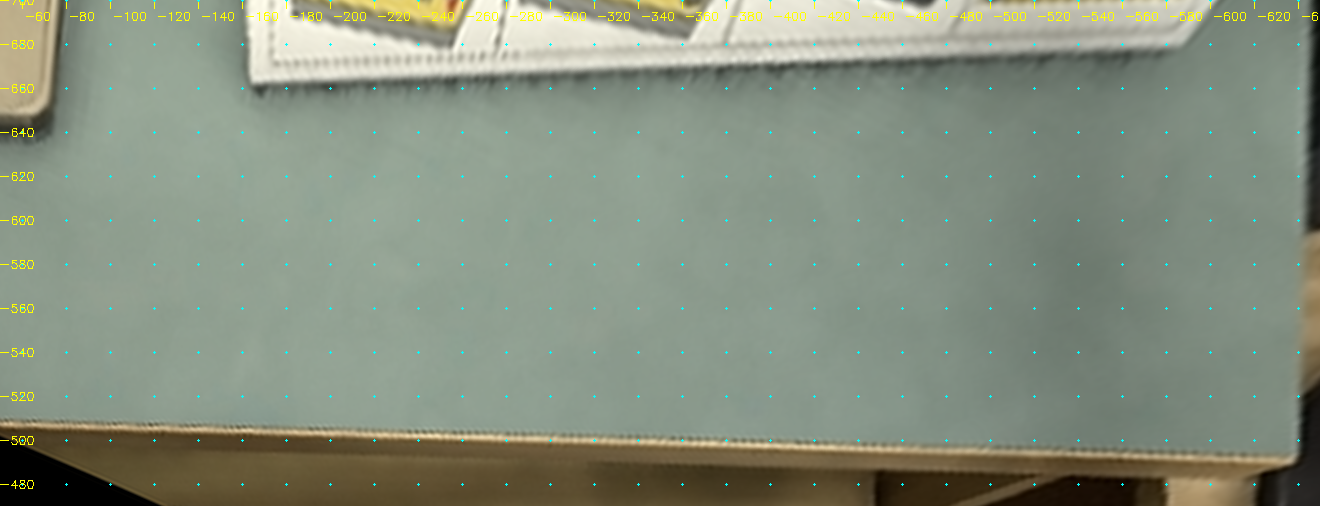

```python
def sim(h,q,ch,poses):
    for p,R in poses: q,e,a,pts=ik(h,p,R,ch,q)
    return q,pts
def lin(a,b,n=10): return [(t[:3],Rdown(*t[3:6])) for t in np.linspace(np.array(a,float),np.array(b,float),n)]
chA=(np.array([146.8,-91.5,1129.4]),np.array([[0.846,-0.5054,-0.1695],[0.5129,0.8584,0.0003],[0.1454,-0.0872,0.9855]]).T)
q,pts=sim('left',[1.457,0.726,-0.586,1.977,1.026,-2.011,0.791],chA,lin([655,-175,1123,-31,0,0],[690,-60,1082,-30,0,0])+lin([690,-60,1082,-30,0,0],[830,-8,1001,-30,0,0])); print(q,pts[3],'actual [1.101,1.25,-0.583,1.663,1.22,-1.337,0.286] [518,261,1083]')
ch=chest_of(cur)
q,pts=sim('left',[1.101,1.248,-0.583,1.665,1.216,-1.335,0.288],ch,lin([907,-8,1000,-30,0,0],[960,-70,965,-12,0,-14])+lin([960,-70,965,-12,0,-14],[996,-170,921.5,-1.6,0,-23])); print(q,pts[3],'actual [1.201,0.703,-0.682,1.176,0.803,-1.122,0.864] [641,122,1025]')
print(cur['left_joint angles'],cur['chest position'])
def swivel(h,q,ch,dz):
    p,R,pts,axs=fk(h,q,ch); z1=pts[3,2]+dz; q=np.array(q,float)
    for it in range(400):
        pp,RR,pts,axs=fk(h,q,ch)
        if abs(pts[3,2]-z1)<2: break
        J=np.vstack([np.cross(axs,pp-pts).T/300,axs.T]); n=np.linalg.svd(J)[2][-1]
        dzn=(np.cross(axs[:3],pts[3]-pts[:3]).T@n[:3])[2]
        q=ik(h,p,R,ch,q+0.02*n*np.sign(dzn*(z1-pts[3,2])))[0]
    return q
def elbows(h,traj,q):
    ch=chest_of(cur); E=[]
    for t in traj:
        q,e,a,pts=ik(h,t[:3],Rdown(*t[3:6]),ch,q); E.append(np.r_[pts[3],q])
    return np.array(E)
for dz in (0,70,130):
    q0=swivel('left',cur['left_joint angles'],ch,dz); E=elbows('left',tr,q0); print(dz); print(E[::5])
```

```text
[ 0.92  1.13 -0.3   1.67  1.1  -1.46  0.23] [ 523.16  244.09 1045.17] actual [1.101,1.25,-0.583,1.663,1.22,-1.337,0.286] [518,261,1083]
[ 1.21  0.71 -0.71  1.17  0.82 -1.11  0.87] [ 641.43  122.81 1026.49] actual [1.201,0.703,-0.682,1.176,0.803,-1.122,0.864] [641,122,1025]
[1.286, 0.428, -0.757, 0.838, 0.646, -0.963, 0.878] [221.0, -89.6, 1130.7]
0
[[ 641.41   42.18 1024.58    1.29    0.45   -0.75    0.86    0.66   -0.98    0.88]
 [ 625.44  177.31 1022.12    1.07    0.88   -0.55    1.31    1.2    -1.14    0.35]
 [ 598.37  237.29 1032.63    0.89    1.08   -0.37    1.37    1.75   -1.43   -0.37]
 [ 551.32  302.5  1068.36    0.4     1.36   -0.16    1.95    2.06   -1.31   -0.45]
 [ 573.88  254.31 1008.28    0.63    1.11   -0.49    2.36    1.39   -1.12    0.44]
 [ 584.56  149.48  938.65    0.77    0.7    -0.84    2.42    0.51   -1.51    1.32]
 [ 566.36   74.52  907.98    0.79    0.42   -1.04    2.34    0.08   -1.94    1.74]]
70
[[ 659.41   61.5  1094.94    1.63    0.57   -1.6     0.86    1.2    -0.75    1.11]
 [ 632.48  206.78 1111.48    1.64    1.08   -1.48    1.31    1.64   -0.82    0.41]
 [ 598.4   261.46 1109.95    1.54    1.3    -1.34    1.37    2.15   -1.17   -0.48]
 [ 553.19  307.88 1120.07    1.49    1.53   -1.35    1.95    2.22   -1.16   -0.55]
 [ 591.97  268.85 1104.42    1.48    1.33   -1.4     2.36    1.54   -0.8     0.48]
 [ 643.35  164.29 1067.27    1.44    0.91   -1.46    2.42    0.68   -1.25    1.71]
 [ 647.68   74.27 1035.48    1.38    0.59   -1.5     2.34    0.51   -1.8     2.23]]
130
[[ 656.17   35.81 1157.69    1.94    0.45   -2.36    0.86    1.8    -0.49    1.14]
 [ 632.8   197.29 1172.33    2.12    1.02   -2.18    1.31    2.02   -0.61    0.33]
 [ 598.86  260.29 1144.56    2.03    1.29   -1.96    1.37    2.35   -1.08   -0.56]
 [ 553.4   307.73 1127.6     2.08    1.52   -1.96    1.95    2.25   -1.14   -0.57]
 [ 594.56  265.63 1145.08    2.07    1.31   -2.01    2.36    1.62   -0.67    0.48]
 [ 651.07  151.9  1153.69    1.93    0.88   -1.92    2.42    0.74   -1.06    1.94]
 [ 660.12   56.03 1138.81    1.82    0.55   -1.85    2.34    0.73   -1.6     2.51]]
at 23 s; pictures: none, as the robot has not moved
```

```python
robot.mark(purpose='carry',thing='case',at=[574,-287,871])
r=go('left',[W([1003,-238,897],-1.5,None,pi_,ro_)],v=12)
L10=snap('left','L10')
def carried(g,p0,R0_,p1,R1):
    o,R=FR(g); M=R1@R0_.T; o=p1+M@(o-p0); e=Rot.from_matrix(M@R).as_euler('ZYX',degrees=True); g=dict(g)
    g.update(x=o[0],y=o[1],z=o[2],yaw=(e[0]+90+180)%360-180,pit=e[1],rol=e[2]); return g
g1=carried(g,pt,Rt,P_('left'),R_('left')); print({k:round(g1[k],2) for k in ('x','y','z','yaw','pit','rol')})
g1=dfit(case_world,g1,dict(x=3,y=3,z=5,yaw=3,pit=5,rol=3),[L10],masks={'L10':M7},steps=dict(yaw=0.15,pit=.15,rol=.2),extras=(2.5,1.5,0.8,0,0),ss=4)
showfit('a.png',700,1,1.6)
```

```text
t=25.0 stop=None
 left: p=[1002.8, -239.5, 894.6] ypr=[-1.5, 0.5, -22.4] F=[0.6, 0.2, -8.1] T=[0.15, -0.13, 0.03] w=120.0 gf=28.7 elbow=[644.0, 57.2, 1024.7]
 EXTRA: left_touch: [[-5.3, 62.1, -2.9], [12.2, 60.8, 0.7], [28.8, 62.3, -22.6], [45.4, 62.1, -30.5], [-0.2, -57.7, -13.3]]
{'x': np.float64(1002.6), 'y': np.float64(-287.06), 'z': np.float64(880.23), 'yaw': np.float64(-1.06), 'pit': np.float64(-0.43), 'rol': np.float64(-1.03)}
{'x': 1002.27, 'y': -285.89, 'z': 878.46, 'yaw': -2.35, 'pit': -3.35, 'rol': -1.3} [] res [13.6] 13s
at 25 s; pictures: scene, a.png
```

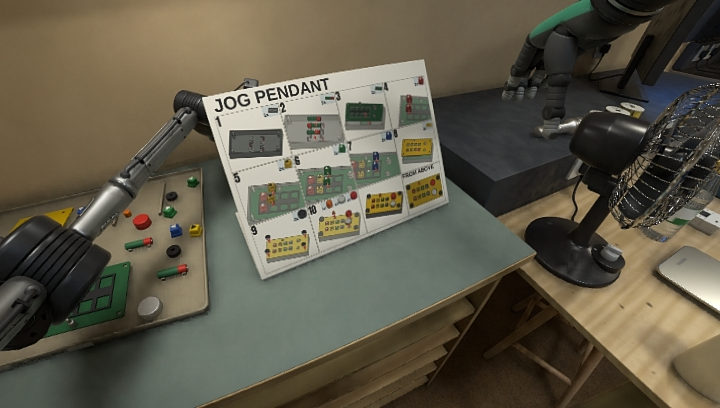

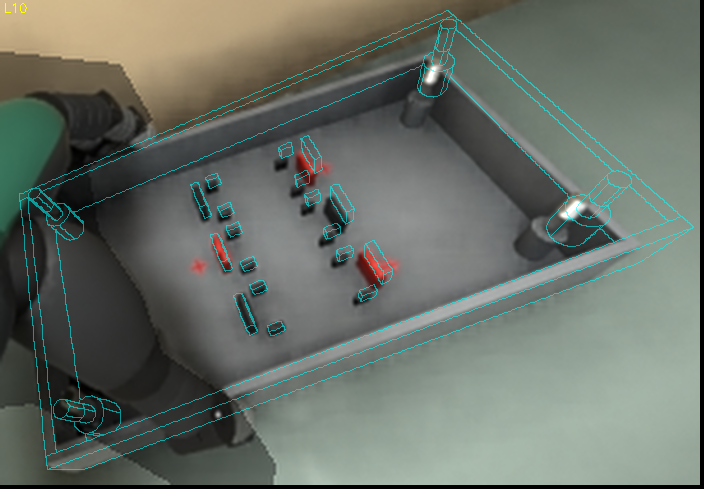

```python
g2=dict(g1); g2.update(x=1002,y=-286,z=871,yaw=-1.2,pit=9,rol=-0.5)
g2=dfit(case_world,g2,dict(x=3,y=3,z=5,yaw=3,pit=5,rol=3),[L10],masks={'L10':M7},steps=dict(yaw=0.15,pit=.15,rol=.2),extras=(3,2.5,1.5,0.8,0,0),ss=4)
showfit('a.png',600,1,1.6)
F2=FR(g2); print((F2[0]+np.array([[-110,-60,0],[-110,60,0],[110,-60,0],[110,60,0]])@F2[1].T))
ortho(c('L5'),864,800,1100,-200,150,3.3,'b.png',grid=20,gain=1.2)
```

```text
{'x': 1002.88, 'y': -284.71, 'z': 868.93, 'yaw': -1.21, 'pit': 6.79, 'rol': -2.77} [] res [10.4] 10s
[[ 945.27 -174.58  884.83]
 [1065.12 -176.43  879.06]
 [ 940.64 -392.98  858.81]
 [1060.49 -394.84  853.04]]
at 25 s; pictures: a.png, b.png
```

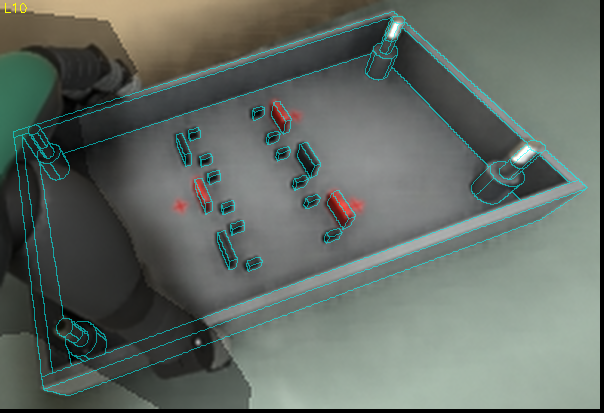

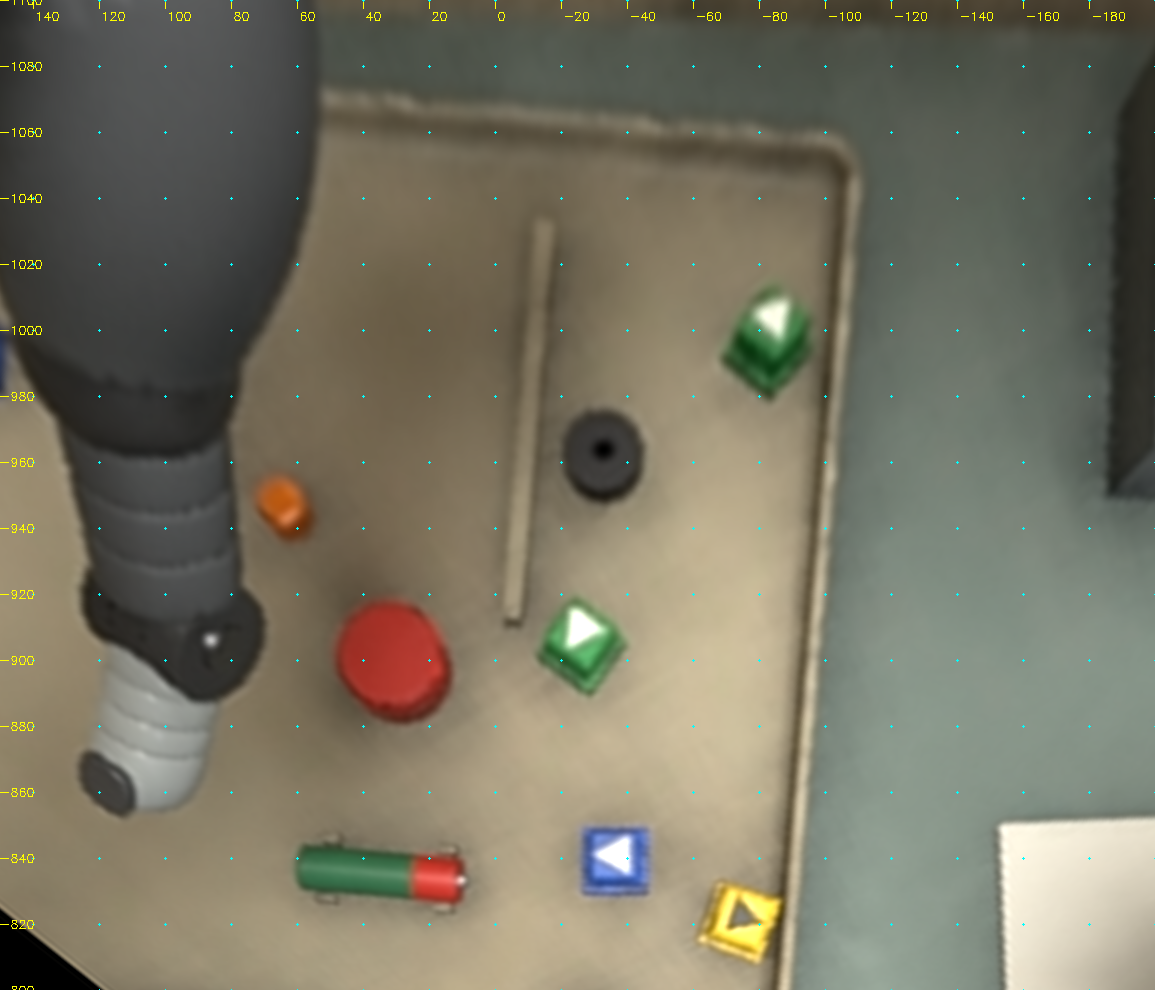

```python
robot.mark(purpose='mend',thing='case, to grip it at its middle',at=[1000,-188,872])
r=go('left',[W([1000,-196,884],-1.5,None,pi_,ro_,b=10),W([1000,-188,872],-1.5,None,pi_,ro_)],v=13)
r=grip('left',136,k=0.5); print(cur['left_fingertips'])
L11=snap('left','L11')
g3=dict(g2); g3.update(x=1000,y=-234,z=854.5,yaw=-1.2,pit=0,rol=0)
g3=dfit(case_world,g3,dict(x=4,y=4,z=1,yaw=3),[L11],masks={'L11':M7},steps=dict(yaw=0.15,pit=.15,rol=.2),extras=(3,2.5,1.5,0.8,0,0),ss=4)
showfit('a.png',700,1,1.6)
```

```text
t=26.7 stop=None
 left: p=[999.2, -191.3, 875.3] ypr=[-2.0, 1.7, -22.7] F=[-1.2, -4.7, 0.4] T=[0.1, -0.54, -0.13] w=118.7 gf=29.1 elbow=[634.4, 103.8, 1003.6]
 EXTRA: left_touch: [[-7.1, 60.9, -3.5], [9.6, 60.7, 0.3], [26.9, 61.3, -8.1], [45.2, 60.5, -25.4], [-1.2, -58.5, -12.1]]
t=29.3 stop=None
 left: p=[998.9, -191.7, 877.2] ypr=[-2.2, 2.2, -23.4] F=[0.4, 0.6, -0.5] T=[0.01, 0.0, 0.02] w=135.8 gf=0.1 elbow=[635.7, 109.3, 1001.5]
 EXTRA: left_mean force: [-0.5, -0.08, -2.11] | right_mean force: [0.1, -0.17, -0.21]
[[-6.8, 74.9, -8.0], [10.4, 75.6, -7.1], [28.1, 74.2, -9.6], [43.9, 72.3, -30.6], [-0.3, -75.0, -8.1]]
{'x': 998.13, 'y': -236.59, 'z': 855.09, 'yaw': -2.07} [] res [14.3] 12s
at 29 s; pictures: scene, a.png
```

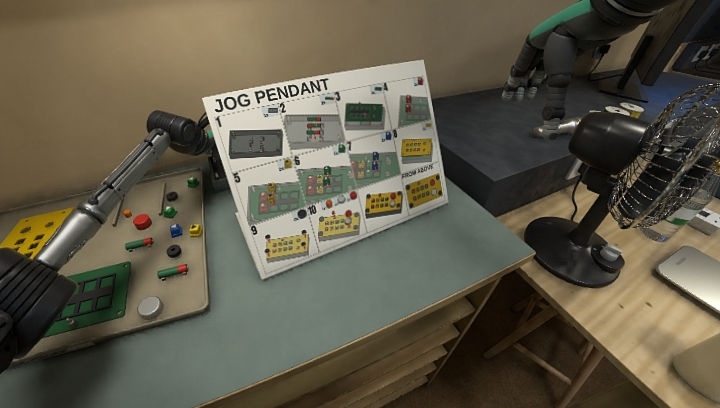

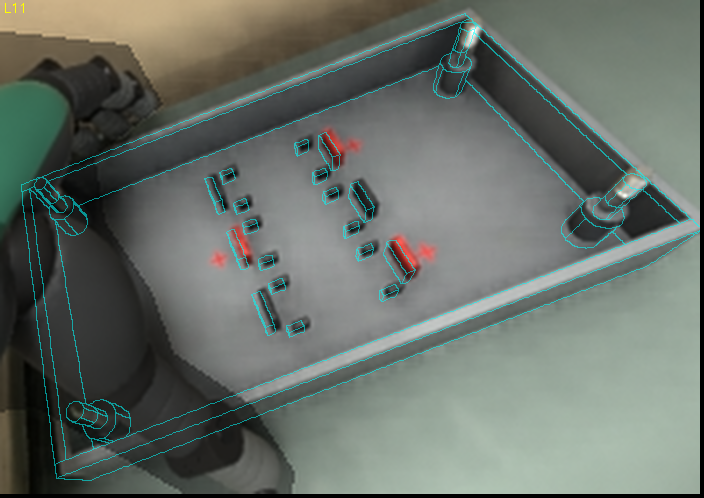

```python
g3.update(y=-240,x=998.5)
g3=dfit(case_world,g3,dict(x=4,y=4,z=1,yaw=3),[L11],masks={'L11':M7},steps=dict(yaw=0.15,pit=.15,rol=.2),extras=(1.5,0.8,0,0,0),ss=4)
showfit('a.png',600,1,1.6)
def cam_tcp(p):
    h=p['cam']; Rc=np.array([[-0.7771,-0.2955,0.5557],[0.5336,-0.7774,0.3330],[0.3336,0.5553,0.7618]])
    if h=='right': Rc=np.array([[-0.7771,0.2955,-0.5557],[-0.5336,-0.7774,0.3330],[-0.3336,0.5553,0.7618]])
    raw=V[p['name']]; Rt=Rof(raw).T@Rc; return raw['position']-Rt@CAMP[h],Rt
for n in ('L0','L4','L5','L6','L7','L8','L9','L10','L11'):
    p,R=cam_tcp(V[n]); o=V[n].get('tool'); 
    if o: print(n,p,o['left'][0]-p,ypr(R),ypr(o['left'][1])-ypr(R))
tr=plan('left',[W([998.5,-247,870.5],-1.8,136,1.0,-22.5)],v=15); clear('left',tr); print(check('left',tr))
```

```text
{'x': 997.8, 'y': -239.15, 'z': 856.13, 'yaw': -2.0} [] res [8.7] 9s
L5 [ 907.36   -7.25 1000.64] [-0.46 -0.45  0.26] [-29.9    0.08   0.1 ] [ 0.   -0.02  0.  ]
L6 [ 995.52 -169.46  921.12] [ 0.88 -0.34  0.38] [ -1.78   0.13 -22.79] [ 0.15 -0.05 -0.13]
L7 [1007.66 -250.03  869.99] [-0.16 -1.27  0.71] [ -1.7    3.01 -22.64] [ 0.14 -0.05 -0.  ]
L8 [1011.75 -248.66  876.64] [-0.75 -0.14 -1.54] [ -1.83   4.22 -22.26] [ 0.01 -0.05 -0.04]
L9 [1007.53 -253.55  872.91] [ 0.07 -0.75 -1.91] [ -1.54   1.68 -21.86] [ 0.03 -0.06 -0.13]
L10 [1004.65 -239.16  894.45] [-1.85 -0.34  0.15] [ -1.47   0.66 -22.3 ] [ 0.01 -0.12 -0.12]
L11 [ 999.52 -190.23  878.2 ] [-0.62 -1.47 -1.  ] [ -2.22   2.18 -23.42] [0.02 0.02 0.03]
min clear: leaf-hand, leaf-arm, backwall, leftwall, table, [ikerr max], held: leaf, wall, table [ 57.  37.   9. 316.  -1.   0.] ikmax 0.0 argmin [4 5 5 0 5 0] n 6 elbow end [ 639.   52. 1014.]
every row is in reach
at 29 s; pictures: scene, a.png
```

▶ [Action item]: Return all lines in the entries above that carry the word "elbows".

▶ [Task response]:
def elbows(h,traj,q):
    q0=swivel('left',cur['left_joint angles'],ch,dz); E=elbows('left',tr,q0); print(dz); print(E[::5])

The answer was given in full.